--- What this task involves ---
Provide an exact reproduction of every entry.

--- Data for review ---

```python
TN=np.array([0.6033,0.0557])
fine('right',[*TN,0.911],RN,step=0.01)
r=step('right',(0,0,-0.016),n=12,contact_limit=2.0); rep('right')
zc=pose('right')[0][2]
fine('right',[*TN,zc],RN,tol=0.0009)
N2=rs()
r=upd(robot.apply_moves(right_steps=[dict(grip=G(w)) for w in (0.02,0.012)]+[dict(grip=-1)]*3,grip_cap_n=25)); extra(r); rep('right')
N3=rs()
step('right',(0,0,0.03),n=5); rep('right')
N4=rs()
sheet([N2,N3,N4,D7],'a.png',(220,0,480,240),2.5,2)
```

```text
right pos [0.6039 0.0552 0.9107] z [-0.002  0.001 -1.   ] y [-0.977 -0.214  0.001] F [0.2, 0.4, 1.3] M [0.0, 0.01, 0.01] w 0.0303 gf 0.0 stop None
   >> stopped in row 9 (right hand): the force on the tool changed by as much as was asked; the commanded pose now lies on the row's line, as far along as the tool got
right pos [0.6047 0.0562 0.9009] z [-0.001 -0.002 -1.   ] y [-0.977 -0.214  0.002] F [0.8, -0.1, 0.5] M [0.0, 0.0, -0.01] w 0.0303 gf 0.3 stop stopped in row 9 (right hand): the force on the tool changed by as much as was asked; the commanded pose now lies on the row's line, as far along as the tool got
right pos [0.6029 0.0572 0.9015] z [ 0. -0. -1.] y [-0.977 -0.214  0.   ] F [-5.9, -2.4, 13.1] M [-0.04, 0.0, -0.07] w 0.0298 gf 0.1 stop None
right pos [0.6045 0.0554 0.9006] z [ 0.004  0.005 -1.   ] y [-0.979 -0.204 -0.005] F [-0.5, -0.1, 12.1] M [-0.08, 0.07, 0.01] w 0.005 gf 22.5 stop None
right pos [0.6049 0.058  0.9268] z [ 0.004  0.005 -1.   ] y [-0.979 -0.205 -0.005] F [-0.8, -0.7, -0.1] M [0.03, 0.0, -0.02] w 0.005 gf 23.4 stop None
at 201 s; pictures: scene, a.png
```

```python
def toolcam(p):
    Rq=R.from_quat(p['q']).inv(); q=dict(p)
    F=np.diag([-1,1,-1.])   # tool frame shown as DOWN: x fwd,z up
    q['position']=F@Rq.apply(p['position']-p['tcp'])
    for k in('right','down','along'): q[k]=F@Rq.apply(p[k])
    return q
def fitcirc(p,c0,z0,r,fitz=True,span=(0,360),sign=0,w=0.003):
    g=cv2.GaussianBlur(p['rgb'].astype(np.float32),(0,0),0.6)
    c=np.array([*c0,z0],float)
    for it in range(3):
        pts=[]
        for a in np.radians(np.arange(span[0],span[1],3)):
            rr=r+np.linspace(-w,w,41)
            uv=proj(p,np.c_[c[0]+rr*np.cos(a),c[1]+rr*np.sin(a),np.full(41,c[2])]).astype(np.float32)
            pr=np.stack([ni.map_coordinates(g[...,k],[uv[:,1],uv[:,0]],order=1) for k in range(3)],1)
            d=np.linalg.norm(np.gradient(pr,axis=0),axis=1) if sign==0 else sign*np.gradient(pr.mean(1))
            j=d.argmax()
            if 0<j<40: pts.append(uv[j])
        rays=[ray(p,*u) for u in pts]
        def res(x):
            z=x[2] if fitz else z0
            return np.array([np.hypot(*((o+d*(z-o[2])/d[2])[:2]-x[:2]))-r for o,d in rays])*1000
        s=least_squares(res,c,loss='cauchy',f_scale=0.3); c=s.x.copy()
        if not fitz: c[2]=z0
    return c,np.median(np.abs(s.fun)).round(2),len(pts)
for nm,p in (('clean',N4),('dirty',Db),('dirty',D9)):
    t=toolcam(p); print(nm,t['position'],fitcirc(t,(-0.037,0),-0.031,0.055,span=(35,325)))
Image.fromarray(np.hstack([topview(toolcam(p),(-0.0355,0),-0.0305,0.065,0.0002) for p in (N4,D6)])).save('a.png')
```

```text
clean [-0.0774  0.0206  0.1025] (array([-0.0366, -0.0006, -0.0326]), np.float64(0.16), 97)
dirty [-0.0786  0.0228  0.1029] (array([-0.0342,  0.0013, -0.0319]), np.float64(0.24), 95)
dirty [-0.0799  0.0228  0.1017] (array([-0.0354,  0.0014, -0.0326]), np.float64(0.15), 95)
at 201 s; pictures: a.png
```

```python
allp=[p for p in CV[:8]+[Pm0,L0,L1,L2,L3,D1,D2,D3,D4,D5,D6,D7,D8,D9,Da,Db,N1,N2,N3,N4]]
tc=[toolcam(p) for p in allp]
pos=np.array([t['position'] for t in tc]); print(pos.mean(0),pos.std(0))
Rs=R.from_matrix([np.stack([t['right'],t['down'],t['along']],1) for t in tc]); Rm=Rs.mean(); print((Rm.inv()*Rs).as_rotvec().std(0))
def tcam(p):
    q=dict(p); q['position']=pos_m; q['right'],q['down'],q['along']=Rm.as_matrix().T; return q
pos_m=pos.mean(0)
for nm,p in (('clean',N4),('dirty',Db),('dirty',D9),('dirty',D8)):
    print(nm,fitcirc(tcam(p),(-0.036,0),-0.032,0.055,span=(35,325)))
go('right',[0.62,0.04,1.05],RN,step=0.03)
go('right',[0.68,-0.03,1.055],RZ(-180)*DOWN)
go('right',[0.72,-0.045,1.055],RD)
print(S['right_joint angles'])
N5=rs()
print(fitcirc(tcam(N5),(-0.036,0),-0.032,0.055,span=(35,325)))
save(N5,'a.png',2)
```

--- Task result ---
```python
TN=np.array([0.6033,0.0557])
fine('right',[*TN,0.911],RN,step=0.01)
r=step('right',(0,0,-0.016),n=12,contact_limit=2.0); rep('right')
zc=pose('right')[0][2]
fine('right',[*TN,zc],RN,tol=0.0009)
N2=rs()
r=upd(robot.apply_moves(right_steps=[dict(grip=G(w)) for w in (0.02,0.012)]+[dict(grip=-1)]*3,grip_cap_n=25)); extra(r); rep('right')
N3=rs()
step('right',(0,0,0.03),n=5); rep('right')
N4=rs()
sheet([N2,N3,N4,D7],'a.png',(220,0,480,240),2.5,2)
```

```text
right pos [0.6039 0.0552 0.9107] z [-0.002  0.001 -1.   ] y [-0.977 -0.214  0.001] F [0.2, 0.4, 1.3] M [0.0, 0.01, 0.01] w 0.0303 gf 0.0 stop None
   >> stopped in row 9 (right hand): the force on the tool changed by as much as was asked; the commanded pose now lies on the row's line, as far along as the tool got
right pos [0.6047 0.0562 0.9009] z [-0.001 -0.002 -1.   ] y [-0.977 -0.214  0.002] F [0.8, -0.1, 0.5] M [0.0, 0.0, -0.01] w 0.0303 gf 0.3 stop stopped in row 9 (right hand): the force on the tool changed by as much as was asked; the commanded pose now lies on the row's line, as far along as the tool got
right pos [0.6029 0.0572 0.9015] z [ 0. -0. -1.] y [-0.977 -0.214  0.   ] F [-5.9, -2.4, 13.1] M [-0.04, 0.0, -0.07] w 0.0298 gf 0.1 stop None
right pos [0.6045 0.0554 0.9006] z [ 0.004  0.005 -1.   ] y [-0.979 -0.204 -0.005] F [-0.5, -0.1, 12.1] M [-0.08, 0.07, 0.01] w 0.005 gf 22.5 stop None
right pos [0.6049 0.058  0.9268] z [ 0.004  0.005 -1.   ] y [-0.979 -0.205 -0.005] F [-0.8, -0.7, -0.1] M [0.03, 0.0, -0.02] w 0.005 gf 23.4 stop None
at 201 s; pictures: scene, a.png
```

```python
def toolcam(p):
    Rq=R.from_quat(p['q']).inv(); q=dict(p)
    F=np.diag([-1,1,-1.])   # tool frame shown as DOWN: x fwd,z up
    q['position']=F@Rq.apply(p['position']-p['tcp'])
    for k in('right','down','along'): q[k]=F@Rq.apply(p[k])
    return q
def fitcirc(p,c0,z0,r,fitz=True,span=(0,360),sign=0,w=0.003):
    g=cv2.GaussianBlur(p['rgb'].astype(np.float32),(0,0),0.6)
    c=np.array([*c0,z0],float)
    for it in range(3):
        pts=[]
        for a in np.radians(np.arange(span[0],span[1],3)):
            rr=r+np.linspace(-w,w,41)
            uv=proj(p,np.c_[c[0]+rr*np.cos(a),c[1]+rr*np.sin(a),np.full(41,c[2])]).astype(np.float32)
            pr=np.stack([ni.map_coordinates(g[...,k],[uv[:,1],uv[:,0]],order=1) for k in range(3)],1)
            d=np.linalg.norm(np.gradient(pr,axis=0),axis=1) if sign==0 else sign*np.gradient(pr.mean(1))
            j=d.argmax()
            if 0<j<40: pts.append(uv[j])
        rays=[ray(p,*u) for u in pts]
        def res(x):
            z=x[2] if fitz else z0
            return np.array([np.hypot(*((o+d*(z-o[2])/d[2])[:2]-x[:2]))-r for o,d in rays])*1000
        s=least_squares(res,c,loss='cauchy',f_scale=0.3); c=s.x.copy()
        if not fitz: c[2]=z0
    return c,np.median(np.abs(s.fun)).round(2),len(pts)
for nm,p in (('clean',N4),('dirty',Db),('dirty',D9)):
    t=toolcam(p); print(nm,t['position'],fitcirc(t,(-0.037,0),-0.031,0.055,span=(35,325)))
Image.fromarray(np.hstack([topview(toolcam(p),(-0.0355,0),-0.0305,0.065,0.0002) for p in (N4,D6)])).save('a.png')
```

```text
clean [-0.0774  0.0206  0.1025] (array([-0.0366, -0.0006, -0.0326]), np.float64(0.16), 97)
dirty [-0.0786  0.0228  0.1029] (array([-0.0342,  0.0013, -0.0319]), np.float64(0.24), 95)
dirty [-0.0799  0.0228  0.1017] (array([-0.0354,  0.0014, -0.0326]), np.float64(0.15), 95)
at 201 s; pictures: a.png
```

```python
allp=[p for p in CV[:8]+[Pm0,L0,L1,L2,L3,D1,D2,D3,D4,D5,D6,D7,D8,D9,Da,Db,N1,N2,N3,N4]]
tc=[toolcam(p) for p in allp]
pos=np.array([t['position'] for t in tc]); print(pos.mean(0),pos.std(0))
Rs=R.from_matrix([np.stack([t['right'],t['down'],t['along']],1) for t in tc]); Rm=Rs.mean(); print((Rm.inv()*Rs).as_rotvec().std(0))
def tcam(p):
    q=dict(p); q['position']=pos_m; q['right'],q['down'],q['along']=Rm.as_matrix().T; return q
pos_m=pos.mean(0)
for nm,p in (('clean',N4),('dirty',Db),('dirty',D9),('dirty',D8)):
    print(nm,fitcirc(tcam(p),(-0.036,0),-0.032,0.055,span=(35,325)))
go('right',[0.62,0.04,1.05],RN,step=0.03)
go('right',[0.68,-0.03,1.055],RZ(-180)*DOWN)
go('right',[0.72,-0.045,1.055],RD)
print(S['right_joint angles'])
N5=rs()
print(fitcirc(tcam(N5),(-0.036,0),-0.032,0.055,span=(35,325)))
save(N5,'a.png',2)
```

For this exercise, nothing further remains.